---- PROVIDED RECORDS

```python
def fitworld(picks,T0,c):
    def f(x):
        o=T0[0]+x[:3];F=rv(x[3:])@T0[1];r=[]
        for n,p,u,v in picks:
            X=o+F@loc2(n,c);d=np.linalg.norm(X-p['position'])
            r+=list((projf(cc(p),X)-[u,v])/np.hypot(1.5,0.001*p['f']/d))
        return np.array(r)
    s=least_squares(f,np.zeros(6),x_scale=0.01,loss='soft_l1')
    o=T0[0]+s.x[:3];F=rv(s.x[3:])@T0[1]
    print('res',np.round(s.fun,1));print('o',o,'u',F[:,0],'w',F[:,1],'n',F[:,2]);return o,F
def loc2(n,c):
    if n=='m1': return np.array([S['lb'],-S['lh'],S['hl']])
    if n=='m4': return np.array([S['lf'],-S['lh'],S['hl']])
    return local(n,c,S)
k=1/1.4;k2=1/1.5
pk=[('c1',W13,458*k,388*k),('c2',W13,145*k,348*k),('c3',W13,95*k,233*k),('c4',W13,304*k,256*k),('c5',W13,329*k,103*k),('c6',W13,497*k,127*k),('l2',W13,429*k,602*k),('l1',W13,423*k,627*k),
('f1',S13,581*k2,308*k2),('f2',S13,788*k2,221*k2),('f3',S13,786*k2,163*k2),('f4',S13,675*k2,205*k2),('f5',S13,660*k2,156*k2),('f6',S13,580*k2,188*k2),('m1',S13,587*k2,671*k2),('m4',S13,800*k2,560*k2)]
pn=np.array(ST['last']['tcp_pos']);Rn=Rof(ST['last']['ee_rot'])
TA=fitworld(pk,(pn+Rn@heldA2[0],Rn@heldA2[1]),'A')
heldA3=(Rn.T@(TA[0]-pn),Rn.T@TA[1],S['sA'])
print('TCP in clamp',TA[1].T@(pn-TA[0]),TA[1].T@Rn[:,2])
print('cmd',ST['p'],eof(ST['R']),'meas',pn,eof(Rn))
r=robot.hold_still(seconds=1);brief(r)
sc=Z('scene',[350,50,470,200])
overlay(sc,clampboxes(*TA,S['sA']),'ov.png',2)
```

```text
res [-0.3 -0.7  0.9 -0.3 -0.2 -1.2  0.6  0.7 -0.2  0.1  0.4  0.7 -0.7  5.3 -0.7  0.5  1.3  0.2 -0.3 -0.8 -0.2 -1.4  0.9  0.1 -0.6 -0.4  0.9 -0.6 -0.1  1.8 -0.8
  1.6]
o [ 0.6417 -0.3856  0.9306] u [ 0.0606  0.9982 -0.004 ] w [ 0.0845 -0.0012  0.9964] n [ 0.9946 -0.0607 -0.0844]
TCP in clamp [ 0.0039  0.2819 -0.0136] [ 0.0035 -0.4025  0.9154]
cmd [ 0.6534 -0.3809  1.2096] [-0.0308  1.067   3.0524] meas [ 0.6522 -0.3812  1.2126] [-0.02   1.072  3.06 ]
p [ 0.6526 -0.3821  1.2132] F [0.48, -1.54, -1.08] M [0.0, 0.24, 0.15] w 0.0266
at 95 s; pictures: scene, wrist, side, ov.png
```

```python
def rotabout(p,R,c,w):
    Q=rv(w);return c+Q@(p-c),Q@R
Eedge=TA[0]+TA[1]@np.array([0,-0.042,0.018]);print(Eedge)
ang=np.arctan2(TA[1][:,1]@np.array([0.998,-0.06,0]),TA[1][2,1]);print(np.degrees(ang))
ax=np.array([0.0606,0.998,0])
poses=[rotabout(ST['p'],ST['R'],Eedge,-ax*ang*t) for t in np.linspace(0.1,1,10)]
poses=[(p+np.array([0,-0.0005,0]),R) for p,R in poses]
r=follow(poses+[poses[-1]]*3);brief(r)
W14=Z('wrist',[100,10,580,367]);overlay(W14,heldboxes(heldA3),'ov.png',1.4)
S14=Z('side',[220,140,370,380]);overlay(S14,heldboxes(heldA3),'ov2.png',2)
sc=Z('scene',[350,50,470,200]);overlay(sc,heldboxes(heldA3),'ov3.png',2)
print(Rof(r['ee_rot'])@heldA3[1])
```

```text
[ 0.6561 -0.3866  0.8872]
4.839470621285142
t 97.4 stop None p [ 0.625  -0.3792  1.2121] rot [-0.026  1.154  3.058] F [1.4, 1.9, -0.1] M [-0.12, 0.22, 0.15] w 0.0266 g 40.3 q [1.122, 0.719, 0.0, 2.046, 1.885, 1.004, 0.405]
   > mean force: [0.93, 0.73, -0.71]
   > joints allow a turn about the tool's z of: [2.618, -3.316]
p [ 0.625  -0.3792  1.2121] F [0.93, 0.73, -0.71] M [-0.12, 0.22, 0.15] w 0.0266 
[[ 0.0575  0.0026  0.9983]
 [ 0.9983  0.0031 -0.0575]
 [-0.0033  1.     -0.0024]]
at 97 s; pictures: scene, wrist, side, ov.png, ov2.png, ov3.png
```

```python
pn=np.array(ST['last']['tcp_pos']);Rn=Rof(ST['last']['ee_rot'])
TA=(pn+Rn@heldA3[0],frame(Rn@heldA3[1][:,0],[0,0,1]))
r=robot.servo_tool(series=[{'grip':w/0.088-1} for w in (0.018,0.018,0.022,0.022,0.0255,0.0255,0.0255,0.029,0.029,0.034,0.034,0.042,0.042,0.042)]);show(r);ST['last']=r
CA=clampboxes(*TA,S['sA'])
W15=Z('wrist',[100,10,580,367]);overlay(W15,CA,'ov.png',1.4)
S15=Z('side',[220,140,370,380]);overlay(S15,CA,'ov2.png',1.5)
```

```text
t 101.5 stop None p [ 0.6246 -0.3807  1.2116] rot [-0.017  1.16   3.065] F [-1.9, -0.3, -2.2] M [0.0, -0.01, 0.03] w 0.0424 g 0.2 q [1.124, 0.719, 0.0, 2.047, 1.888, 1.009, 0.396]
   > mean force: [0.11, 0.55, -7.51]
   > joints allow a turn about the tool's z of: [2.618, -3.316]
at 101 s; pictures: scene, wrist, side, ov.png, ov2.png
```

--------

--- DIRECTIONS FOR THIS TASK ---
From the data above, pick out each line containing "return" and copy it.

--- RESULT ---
        return np.array(r)
    print('res',np.round(s.fun,1));print('o',o,'u',F[:,0],'w',F[:,1],'n',F[:,2]);return o,F
    if n=='m1': return np.array([S['lb'],-S['lh'],S['hl']])
    if n=='m4': return np.array([S['lf'],-S['lh'],S['hl']])
    return local(n,c,S)
    Q=rv(w);return c+Q@(p-c),Q@R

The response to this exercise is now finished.